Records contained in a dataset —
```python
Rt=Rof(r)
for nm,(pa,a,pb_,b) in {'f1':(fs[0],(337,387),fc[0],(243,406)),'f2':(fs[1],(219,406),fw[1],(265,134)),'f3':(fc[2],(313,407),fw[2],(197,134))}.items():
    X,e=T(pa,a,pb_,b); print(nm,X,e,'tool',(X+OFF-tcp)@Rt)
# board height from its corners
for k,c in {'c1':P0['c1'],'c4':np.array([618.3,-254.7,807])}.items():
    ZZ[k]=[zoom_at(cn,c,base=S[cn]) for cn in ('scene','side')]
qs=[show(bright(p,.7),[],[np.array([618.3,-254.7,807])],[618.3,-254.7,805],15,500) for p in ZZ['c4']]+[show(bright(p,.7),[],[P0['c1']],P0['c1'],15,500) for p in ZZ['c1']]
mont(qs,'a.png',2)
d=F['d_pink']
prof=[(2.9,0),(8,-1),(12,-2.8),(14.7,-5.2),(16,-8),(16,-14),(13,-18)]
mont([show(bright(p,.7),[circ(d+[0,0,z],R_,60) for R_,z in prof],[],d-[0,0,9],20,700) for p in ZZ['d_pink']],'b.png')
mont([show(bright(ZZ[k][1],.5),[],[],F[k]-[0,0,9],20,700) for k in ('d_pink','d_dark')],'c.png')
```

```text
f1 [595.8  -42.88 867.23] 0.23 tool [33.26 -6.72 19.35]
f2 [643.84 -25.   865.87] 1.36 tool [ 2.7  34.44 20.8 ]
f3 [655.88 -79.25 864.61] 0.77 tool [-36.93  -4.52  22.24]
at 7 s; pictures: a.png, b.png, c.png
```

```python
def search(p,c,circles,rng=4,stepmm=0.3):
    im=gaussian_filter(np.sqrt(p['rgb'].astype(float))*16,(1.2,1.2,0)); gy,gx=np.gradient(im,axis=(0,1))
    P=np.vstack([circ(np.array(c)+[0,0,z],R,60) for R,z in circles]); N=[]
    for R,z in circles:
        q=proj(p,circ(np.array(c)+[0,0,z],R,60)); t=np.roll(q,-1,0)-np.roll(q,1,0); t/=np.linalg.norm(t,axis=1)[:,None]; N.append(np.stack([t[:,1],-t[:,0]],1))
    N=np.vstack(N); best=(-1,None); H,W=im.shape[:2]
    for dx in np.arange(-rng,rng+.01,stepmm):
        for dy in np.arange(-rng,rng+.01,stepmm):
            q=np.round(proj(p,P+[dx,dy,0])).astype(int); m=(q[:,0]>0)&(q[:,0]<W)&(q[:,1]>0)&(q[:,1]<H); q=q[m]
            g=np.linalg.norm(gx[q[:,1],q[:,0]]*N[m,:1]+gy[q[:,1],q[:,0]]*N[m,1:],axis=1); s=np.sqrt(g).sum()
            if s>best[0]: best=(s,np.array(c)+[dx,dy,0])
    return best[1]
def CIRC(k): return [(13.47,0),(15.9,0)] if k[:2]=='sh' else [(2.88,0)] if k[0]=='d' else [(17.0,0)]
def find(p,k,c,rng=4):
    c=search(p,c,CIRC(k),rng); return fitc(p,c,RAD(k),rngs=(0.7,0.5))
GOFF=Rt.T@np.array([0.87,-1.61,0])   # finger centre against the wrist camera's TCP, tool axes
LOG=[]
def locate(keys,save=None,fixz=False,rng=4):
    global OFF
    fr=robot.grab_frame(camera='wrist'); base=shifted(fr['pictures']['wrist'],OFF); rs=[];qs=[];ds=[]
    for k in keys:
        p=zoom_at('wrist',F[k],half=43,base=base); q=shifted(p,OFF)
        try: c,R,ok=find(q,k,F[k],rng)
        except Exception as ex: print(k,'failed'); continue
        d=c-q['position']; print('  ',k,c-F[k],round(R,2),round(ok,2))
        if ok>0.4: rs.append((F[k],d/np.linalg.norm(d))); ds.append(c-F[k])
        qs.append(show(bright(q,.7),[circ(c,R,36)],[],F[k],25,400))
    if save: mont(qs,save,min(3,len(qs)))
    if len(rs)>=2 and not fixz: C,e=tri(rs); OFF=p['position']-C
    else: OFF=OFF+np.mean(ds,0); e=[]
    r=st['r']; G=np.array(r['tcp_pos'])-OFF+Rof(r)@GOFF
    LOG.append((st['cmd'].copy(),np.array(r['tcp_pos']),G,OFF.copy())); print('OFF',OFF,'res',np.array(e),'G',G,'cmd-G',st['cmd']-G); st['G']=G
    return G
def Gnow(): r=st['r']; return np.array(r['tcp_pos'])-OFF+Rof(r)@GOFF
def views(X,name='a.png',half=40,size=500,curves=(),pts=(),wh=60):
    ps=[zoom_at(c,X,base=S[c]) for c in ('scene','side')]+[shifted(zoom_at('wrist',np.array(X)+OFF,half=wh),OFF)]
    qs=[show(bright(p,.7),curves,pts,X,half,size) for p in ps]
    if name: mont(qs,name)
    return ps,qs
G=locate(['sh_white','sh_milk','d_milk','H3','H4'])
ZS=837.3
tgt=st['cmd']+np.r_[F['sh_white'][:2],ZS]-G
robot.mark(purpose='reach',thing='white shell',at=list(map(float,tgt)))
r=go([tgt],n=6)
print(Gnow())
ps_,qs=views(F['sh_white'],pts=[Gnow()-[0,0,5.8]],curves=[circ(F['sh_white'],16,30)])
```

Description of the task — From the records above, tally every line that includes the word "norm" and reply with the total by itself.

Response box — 3